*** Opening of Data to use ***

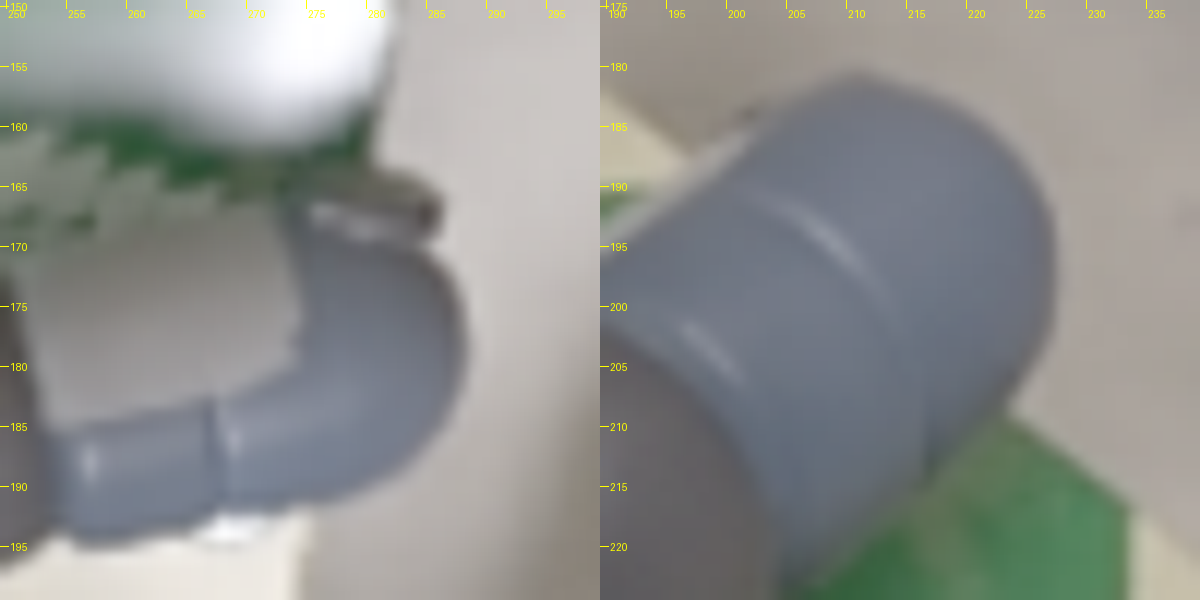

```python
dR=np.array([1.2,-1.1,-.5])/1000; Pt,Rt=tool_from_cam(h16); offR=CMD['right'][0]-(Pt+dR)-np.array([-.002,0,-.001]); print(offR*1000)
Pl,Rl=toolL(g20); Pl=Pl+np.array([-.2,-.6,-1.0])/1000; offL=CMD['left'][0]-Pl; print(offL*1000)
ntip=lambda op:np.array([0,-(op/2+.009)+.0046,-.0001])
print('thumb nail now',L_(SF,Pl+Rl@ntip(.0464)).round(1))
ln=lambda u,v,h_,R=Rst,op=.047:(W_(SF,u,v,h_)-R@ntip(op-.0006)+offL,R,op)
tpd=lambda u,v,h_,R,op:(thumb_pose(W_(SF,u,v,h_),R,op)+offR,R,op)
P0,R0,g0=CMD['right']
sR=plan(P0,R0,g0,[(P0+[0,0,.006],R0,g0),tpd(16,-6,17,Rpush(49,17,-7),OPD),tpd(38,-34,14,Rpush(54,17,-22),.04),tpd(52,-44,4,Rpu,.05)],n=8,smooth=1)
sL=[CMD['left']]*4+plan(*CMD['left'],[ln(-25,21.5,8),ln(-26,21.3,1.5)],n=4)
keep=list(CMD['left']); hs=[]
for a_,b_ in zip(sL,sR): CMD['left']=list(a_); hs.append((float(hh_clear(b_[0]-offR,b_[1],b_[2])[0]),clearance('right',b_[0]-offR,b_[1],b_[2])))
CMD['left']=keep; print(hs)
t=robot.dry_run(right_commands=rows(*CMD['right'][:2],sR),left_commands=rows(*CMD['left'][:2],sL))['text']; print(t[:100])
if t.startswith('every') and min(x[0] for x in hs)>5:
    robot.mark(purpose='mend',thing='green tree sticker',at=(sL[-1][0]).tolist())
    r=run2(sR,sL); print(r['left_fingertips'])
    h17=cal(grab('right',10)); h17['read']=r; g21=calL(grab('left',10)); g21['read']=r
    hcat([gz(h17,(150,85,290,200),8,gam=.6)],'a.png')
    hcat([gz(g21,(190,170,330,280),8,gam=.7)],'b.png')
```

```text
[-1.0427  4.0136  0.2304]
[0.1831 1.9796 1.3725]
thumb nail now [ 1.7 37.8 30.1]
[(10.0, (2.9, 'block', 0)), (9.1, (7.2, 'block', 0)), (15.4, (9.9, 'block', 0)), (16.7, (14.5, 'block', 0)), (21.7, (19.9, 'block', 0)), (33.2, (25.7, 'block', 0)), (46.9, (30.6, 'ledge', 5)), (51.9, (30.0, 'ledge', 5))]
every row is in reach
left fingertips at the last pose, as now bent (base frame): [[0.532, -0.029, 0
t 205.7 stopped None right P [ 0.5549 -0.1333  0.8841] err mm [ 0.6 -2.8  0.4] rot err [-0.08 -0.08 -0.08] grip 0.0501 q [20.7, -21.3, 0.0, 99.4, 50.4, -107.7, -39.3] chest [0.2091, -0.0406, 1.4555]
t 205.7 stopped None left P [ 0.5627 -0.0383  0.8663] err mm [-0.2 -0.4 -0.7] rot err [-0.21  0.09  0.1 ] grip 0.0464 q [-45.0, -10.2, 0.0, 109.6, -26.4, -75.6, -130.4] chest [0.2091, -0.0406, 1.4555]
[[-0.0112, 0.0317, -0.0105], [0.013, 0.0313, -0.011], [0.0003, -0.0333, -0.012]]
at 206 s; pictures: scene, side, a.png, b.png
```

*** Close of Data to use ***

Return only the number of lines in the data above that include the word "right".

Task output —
6